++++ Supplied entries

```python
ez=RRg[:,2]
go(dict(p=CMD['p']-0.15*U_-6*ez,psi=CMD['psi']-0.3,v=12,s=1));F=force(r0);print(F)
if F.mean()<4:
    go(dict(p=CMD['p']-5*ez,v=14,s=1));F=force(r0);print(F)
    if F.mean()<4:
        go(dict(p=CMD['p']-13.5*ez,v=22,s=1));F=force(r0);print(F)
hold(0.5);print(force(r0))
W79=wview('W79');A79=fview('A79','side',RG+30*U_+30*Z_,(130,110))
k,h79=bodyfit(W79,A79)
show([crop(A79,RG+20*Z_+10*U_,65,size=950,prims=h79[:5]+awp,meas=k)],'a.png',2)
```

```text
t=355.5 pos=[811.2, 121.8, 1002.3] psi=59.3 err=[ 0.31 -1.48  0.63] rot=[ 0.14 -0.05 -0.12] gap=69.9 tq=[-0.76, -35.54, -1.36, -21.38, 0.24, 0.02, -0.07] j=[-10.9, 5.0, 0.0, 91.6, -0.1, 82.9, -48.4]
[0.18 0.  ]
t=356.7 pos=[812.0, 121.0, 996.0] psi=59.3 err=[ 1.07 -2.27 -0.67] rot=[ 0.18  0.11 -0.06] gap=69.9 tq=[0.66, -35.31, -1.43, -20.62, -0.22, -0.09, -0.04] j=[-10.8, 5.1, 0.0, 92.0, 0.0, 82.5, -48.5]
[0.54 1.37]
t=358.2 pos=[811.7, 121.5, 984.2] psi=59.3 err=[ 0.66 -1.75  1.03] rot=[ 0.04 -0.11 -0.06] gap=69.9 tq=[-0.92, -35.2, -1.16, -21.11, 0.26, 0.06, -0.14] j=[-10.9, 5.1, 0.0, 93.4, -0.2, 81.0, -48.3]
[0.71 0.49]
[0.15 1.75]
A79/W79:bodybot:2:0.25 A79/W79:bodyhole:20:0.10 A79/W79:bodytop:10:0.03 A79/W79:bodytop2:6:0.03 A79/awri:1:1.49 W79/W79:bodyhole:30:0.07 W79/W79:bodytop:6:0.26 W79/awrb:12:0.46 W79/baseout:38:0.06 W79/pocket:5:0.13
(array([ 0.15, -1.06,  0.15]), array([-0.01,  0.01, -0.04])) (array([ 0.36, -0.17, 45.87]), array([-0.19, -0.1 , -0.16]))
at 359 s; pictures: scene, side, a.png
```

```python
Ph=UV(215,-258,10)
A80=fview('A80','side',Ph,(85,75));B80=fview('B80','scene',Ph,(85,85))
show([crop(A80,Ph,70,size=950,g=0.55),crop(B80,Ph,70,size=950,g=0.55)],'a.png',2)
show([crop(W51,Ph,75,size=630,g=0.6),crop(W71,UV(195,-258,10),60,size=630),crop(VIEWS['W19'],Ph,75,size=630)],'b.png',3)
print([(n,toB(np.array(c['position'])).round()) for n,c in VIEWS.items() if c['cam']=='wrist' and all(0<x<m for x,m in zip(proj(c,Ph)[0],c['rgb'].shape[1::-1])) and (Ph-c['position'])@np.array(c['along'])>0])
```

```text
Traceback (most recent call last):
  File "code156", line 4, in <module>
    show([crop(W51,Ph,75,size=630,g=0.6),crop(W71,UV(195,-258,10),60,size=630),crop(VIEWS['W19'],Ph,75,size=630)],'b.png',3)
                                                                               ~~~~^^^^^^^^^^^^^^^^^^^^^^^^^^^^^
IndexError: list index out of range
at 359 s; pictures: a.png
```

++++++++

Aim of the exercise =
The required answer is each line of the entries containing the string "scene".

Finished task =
at 359 s; pictures: scene, side, a.png
A80=fview('A80','side',Ph,(85,75));B80=fview('B80','scene',Ph,(85,85))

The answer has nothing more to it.